Out-of-network debate restarts in Assembly

Familiar faces, and some new ones, reintroduced the out-of-network debate in the Legislature on Monday.

The Assembly Financial Institutions and Insurance Committee met for the first time in the new legislative session with its new chair, Assemblyman John McKeon (D-Madison).

In the ongoing debate over crafting policy to prevent consumers from facing costly surprise bills, the same sticking points from previous years emerged, as well as a key limitation: Anything the committee or Legislature does only affects 30 percent of the state’s population. At least 70 percent of the state’s insurance comes from self-funded plans, which are regulated by the U.S. Department of Labor.

There is a two-part problem that needs to be solved, which in previous years has seen either two separate pieces of legislation introduced, or legislation that combines the two issues.

The first is transparency. That is, forcing insurers to pre-adjudicate claims and help patients figure out exactly what their anticipated out-of-pocket expense will be.

The second is to ensure that, if a consumer interacts with a provider that is not in-network with insurers, and therefore does not have a pre-negotiated charge for a service, the consumer can arbitrate the bill and be held harmless.

On the second, proposed legislation calls for some style of arbitration — which experts say already exists in the state — and to allow any self-funded plans that want similar protections the option of opting in, since the plans are regulated federally.

Larry Downs, CEO of the Medical Society of New Jersey, told the committee that a form of arbitration already exists in the state, and is under the purview of the Department of Banking and Insurance.

Downs said the arbitration is regularly monitored by MSNJ, and, as of November 2016, independent claims processing has been capped.

The missing piece of patient protection in the state, Downs said, is transparency.

Without a clearer picture of what costs are anticipated — if all doctors and members of the care team are in-network — patients can avoid most surprise bills, Downs said.

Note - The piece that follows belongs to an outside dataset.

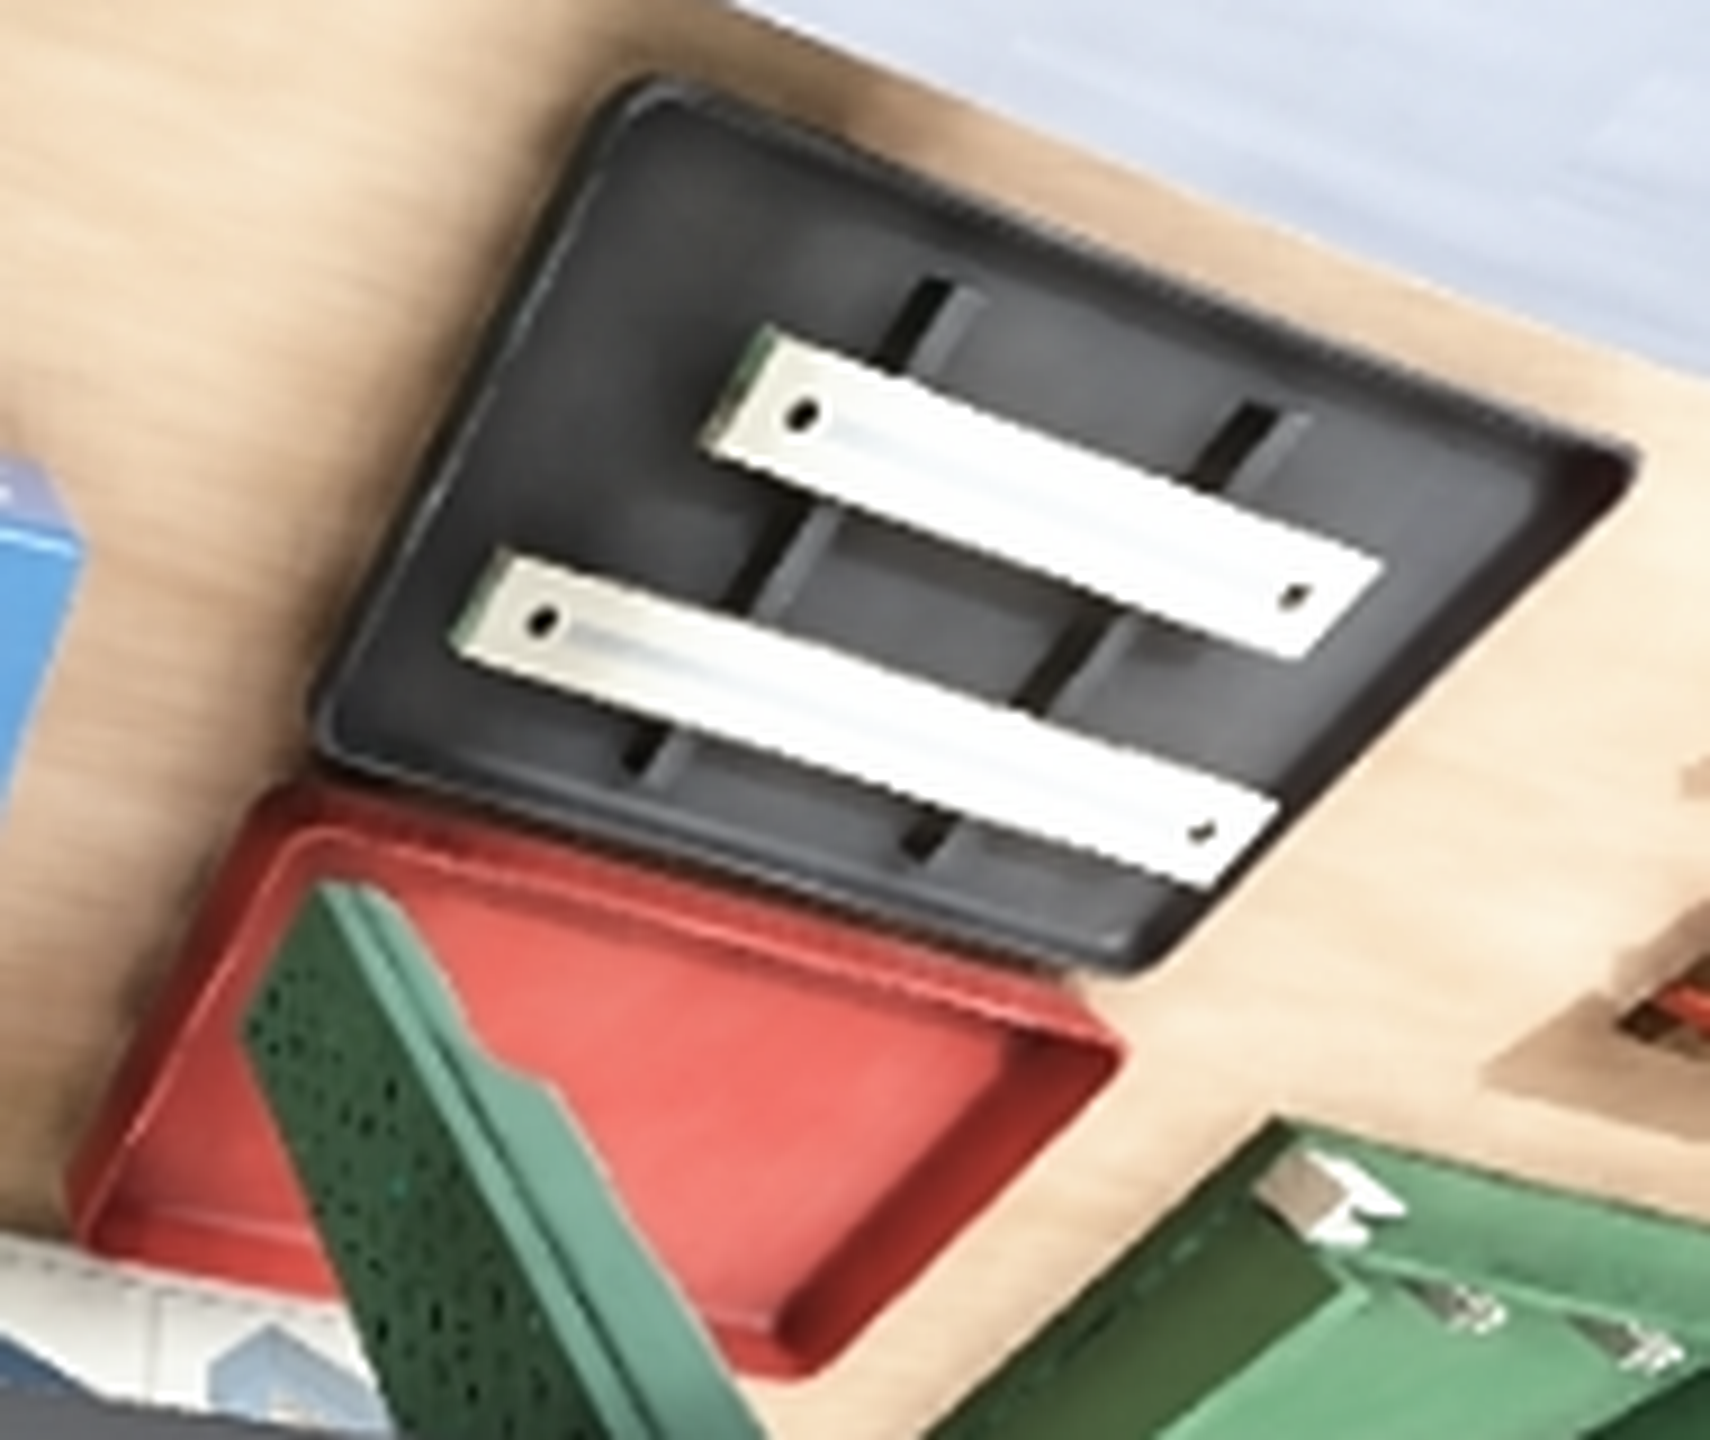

Cathleen Bennett, former Department of Health commissioner and current CEO and president of the New Jersey Hospital Association, also testified at the hearing Monday.

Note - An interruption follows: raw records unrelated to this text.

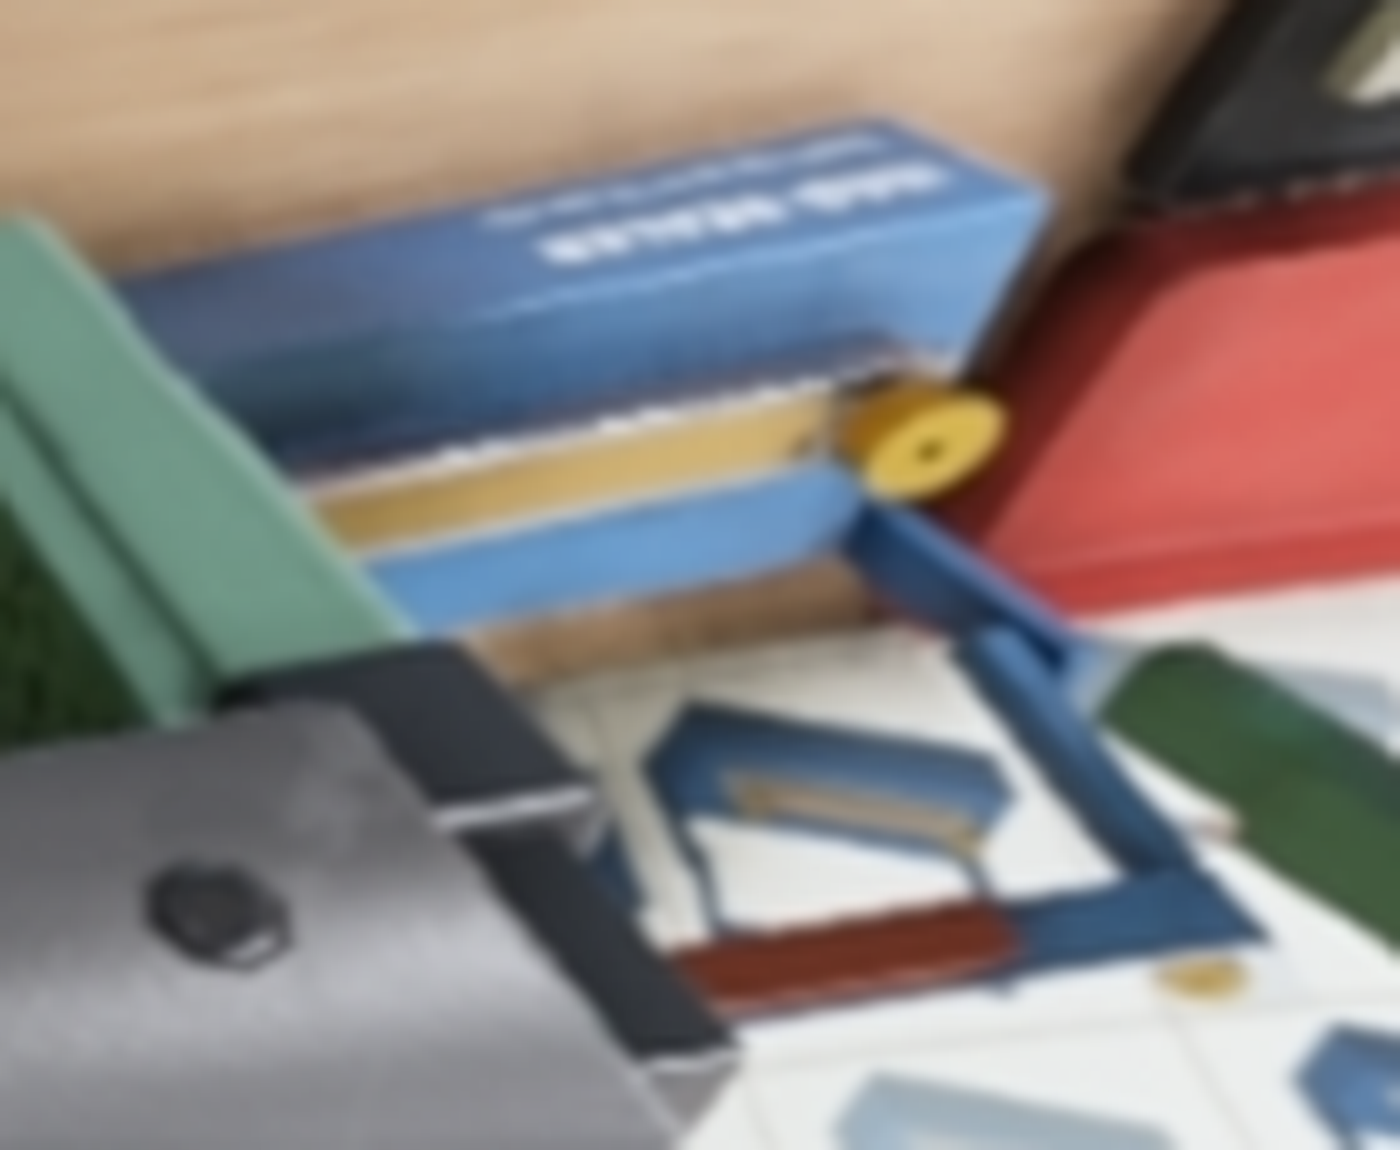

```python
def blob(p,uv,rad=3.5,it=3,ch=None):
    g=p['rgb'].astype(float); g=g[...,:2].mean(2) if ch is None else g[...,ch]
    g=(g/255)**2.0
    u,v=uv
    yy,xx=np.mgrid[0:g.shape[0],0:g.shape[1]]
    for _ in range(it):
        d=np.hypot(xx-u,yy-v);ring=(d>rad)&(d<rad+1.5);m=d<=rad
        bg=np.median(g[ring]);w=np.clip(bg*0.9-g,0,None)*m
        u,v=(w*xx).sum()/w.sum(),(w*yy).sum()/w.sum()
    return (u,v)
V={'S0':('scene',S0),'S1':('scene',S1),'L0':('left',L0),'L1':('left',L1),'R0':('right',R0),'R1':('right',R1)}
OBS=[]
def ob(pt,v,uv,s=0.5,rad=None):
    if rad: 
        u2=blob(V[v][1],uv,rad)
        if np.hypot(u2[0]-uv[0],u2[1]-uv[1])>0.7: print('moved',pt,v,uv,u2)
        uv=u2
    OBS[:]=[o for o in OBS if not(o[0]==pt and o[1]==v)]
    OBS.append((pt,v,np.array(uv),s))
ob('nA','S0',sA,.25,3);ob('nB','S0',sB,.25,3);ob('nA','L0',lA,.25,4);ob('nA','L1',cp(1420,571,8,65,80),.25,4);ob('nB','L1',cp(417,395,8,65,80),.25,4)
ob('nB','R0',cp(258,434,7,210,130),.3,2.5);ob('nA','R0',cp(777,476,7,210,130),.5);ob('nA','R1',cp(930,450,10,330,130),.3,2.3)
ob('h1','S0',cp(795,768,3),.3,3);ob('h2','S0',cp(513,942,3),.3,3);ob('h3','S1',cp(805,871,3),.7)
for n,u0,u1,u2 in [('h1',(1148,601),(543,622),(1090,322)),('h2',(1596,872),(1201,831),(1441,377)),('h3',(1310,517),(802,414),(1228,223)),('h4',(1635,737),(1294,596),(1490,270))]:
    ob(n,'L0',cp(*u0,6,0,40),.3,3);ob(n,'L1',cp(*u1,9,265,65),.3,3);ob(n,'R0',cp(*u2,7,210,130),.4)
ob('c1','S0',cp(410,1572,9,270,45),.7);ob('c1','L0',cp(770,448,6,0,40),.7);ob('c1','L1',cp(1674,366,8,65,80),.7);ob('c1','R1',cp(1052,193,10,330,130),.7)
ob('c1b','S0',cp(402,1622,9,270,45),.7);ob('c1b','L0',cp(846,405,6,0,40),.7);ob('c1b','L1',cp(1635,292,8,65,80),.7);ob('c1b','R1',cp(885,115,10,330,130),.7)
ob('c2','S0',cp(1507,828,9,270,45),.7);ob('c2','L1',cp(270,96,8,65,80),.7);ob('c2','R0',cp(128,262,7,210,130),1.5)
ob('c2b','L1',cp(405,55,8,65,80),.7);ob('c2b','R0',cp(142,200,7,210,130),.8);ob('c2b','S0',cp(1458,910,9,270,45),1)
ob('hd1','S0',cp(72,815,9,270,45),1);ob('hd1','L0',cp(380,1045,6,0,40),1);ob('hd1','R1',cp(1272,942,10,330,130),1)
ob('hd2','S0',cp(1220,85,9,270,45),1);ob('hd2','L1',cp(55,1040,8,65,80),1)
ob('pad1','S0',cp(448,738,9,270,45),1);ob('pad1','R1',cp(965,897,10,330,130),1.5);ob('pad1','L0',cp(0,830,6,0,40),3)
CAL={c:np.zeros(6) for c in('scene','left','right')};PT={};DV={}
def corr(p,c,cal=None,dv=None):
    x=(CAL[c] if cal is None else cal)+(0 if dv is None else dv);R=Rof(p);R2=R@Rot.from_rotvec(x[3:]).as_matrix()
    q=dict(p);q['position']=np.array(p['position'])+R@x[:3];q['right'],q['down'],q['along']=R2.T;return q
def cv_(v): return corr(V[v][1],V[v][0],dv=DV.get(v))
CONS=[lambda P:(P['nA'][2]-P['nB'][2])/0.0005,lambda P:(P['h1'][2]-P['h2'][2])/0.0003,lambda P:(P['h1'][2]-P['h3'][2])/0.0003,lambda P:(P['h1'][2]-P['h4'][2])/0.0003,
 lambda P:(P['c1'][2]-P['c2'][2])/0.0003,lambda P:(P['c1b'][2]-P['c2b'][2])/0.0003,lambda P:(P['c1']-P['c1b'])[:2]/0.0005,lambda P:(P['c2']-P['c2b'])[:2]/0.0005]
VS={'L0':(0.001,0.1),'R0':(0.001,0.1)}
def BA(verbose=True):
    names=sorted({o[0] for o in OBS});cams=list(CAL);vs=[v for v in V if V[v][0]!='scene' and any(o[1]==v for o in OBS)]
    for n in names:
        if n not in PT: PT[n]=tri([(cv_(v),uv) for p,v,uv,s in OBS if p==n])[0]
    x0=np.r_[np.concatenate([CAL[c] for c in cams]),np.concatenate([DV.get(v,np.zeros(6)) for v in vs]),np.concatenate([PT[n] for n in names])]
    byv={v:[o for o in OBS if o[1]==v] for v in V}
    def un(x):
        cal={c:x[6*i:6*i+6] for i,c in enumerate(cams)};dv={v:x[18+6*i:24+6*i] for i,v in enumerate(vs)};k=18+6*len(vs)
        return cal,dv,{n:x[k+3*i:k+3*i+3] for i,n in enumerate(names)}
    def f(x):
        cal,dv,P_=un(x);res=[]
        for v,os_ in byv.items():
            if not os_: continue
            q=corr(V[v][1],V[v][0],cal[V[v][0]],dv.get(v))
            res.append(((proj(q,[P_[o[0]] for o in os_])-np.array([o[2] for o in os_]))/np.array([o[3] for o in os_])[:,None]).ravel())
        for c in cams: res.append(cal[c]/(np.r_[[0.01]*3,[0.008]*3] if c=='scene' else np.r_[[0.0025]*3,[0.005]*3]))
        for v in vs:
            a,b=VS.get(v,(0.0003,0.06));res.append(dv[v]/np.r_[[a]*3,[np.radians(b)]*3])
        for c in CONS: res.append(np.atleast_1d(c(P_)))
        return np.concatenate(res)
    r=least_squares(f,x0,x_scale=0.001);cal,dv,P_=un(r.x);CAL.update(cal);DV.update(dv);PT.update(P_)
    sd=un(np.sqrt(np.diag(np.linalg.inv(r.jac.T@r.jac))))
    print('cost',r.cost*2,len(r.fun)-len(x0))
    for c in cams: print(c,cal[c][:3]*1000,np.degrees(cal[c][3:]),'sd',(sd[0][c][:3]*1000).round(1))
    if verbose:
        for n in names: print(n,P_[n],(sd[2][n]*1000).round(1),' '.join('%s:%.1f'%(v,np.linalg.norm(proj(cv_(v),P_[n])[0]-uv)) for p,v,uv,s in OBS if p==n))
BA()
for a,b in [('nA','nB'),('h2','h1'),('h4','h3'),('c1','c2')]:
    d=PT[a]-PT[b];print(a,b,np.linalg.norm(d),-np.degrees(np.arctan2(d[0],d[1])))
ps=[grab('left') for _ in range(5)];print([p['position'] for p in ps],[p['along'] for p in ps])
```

Bennett said that part of the failure to pass legislation in the past has to do with the sticking point of the shift in power.

If the state were to mandate a formula for providers to be paid in out-of-network situations, it takes negotiating power away from the doctors and hospitals if they feel an insurer is low-balling them for the contract.

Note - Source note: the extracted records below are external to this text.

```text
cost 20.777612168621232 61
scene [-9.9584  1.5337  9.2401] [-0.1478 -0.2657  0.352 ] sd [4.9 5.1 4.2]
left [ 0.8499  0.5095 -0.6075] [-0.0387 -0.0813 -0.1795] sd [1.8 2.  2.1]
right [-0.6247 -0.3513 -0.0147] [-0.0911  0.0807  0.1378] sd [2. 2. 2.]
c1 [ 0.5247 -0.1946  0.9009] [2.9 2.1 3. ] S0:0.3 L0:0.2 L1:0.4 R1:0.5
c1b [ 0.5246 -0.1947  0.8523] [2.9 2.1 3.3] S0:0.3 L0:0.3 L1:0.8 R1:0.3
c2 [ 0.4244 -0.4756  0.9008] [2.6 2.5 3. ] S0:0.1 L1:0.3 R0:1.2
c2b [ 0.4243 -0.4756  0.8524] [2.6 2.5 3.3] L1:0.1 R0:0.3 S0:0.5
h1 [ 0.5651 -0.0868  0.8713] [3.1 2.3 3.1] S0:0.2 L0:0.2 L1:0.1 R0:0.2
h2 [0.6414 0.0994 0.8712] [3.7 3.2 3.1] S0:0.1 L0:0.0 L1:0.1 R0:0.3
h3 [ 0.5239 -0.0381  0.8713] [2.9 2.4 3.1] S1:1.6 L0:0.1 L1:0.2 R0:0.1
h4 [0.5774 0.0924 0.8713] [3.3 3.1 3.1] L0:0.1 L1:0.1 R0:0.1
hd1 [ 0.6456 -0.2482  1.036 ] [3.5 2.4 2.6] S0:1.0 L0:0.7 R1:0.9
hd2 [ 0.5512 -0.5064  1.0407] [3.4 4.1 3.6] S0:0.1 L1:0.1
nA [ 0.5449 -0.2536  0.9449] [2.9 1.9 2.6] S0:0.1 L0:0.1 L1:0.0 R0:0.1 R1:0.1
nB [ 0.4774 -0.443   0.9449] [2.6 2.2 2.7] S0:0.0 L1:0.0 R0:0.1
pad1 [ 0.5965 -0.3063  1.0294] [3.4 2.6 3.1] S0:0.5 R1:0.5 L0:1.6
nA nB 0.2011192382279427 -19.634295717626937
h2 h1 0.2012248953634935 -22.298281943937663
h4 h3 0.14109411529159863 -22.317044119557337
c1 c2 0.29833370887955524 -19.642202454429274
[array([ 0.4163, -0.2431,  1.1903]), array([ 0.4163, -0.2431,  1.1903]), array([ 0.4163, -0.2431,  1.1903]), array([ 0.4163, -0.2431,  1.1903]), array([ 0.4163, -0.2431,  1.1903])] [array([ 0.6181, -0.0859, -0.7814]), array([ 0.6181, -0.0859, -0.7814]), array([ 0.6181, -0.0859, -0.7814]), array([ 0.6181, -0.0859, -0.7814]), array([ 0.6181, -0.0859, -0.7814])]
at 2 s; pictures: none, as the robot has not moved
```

At any point in time, as has happened in the past with some hospitals and continues to happen for some doctors, the provider can use out-of-network as a last resort if negotiations aren’t going well.

Certain specialists are some of the most egregious out-of-network billers, which is where some of the worst stories of high bills come from.

But, as experts noted Monday, these costly surprise bills have originated from a variety of doctors and health care providers — not just a niche group.

Downs said that transparency legislation should be passed first, since that is a key element that is easy to pass, but is being “held hostage” while the rest of the out-of-network debate continues.

Mary Beaumont, with the New Jersey Business & Industry Association, said health care costs continue to be a major concern for employers, and any legislation that can help curb the increase is supported by the group.